Photo of Lars Kroijer hedge fund manager turned passive index investing author

Lars Kroijer is a former hedge fund manager turned author and occasional contributor to Monevator. His book, Investing Demystified, makes the case for index fund investing.

Most Monevator readers will know by now that I think passive investing in index funds is the rational choice for nearly everyone.

That’s because I believe most people have no edge when it comes to the extremely competitive investment markets.

I don’t even think many of us can judge whether one entire country’s stock market is better value than another, let alone pick individual stocks that will outperform.

For that reason, I think the most investors are best off using world equity index tracker funds to get their entire exposure to shares.

A world index tracker enables you to let the global capital markets do the hard work of figuring out where your money will earn the best return – because that is what is reflected in the various regional weightings in a world tracker fund.

International capital has spoken. You can just enjoy the ride.

Cheap and cheerful

Investing in a world tracker is the ultimate admission that you don’t know any better than the market.

By understanding your limitations as ‘dumb’ money and just ‘dumbly’ following the market, you actually make a very smart investing decision.

However an increasing number of firms and pundits are taking passive investing in a different direction.

Whether it goes under the name of Smart Beta, fundamental indexing, alternative weighted indexing, or anything else, fans of these methods claim they can deliver superior returns to vanilla market weighted index funds.

The alternative-weighted funds aim to exploit various return premiums that have outperformed in the past.

For instance, there is much research that suggests that value (i.e. companies with low price-to-book or price-to-earnings ratios) and smaller companies both outperform the general market over the long-term.

Various indices and products to track them have been created to reflect this line of thinking.

But is it rational to invest in them?

Dumber and dumberer

In short, I don’t think my definition of a Rational Investor – that is somebody who knows they have no edge – should buy alternative weighted investments as proxies for their market exposure.

By actively deselecting a portion of the market (that is to say buying alternatively weighted index funds with lower exposure to higher growth or larger companies, as in the example above), anyone who does so is implicitly claiming that the money invested in these deselected companies is somehow less informed than they are.

That is a pretty grand statement, and inconsistent with Rational Investing.

In contrast, I think it is probably fair to assume that those investors in high growth or large companies are highly experienced and informed, have read all the relevant books on investing, and are well aware of all aspects of the historical outperformance of various sub-sectors of the markets.

They are not stupid. In fact they are as much a part of the market as the value or smaller company investors are.

Do you really think that the trillions of dollars that follows companies like Google and Apple is somehow poorly informed?

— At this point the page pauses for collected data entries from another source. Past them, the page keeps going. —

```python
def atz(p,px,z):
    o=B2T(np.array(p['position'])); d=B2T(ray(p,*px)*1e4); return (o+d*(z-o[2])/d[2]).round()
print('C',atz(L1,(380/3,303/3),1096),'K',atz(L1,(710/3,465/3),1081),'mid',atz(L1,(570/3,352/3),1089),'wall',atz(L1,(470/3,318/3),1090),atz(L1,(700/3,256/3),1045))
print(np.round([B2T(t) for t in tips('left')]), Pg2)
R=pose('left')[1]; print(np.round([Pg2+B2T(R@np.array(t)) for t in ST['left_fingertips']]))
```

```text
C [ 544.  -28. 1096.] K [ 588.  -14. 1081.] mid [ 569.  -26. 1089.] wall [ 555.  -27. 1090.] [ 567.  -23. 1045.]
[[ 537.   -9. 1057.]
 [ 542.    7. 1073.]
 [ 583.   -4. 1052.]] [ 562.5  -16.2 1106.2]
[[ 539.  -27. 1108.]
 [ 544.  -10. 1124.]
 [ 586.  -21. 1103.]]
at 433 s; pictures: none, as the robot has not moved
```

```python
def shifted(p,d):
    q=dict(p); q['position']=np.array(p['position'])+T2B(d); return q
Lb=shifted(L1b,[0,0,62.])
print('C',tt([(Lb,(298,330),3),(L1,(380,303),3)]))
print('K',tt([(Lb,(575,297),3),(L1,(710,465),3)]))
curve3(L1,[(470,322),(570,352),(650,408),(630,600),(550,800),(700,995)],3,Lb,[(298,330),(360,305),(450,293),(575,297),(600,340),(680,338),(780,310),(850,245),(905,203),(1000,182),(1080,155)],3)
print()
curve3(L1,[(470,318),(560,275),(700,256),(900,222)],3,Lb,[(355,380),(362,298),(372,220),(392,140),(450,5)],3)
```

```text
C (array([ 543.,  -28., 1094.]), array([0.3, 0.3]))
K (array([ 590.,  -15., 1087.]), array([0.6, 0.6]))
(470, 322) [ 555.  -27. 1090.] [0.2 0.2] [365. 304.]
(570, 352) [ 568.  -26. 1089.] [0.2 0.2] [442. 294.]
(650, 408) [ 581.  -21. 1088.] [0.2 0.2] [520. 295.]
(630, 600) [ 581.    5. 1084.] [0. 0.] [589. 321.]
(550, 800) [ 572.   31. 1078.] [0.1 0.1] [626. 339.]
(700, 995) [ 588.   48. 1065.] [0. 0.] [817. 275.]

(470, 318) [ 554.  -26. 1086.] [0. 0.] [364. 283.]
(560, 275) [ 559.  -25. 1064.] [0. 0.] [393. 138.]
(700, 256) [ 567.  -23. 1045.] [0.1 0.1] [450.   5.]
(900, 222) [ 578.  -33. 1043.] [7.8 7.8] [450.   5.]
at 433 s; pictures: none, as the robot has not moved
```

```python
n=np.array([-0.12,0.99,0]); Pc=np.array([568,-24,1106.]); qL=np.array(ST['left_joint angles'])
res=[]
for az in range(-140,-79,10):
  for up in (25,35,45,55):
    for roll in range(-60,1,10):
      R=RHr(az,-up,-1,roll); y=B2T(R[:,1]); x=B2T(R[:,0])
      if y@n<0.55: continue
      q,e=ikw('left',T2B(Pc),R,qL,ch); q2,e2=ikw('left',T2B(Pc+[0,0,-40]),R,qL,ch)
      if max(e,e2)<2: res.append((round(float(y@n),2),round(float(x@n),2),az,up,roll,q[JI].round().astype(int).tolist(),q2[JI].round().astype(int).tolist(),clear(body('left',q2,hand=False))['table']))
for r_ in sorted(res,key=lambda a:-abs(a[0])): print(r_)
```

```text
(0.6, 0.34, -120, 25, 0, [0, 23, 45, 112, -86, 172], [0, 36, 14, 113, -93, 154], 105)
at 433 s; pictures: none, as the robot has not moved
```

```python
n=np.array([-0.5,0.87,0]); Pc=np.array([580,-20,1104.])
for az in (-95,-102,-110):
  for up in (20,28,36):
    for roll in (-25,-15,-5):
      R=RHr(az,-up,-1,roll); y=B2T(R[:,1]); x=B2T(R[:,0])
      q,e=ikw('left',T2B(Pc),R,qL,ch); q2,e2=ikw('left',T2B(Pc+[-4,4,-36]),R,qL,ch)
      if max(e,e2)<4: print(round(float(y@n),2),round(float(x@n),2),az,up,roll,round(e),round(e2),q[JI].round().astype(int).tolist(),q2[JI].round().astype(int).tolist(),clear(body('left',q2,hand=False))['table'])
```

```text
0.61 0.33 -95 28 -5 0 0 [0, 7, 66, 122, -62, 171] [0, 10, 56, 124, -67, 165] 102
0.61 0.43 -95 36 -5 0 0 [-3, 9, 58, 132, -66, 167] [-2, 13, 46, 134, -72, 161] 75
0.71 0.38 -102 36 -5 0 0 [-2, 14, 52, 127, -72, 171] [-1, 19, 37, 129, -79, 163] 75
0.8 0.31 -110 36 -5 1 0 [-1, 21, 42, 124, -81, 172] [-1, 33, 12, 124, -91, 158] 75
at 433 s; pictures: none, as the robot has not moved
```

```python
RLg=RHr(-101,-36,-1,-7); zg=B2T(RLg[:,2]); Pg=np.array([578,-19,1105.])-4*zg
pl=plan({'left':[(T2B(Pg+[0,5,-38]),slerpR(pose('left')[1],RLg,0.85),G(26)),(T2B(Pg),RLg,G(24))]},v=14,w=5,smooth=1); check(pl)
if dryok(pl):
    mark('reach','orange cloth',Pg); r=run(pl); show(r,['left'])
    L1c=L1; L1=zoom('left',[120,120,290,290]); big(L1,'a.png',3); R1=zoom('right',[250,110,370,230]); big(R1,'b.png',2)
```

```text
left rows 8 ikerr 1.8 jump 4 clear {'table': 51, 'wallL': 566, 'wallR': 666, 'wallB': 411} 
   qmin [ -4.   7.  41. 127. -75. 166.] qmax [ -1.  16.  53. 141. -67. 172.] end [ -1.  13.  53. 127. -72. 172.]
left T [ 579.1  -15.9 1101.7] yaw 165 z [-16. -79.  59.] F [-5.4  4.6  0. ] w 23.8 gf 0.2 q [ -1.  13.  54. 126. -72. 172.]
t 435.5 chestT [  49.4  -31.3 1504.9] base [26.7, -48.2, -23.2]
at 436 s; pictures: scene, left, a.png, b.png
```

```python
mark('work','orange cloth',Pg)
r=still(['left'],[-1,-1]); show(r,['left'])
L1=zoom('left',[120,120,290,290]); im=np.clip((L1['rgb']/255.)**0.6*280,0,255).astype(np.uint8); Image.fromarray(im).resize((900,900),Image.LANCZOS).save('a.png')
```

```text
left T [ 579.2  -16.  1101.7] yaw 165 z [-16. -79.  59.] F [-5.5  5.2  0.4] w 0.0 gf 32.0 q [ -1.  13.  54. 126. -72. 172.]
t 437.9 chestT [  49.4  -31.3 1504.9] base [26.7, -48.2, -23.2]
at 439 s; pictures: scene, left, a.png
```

Do you think that you know more about the markets than they do to the extent that you should deselect those stocks?

Expensive to implement

In my view anyone who suggests an alternative weighting to simply tracking the overall market looks a lot more like an active than a passive investor.

Likewise, the implicit cost of the part of the portfolio that diverges from the general index can easily approach the fee level of an actively managed fund.

Suppose an alternative weighted index has an overlap of two-thirds with the wider market, but it costs 0.3% more per year to implement than the market cap weighted tracker.

In this case you are effectively paying 1% per year on the one-third part of your investment that is different from the general market.

That is a fee level akin to some active managers.

An alternative universe

I think that many of these alternative weighted indices are created to match what has had the best historical performance and thus is easiest to sell.

If stocks with high P/E and growth rates had been the best performers over the past decades, then I think the alternative weighted indices would all consist of that market segment – complete with charts outlining the great reasons why the outperformance of expensive growth companies was expected to continue.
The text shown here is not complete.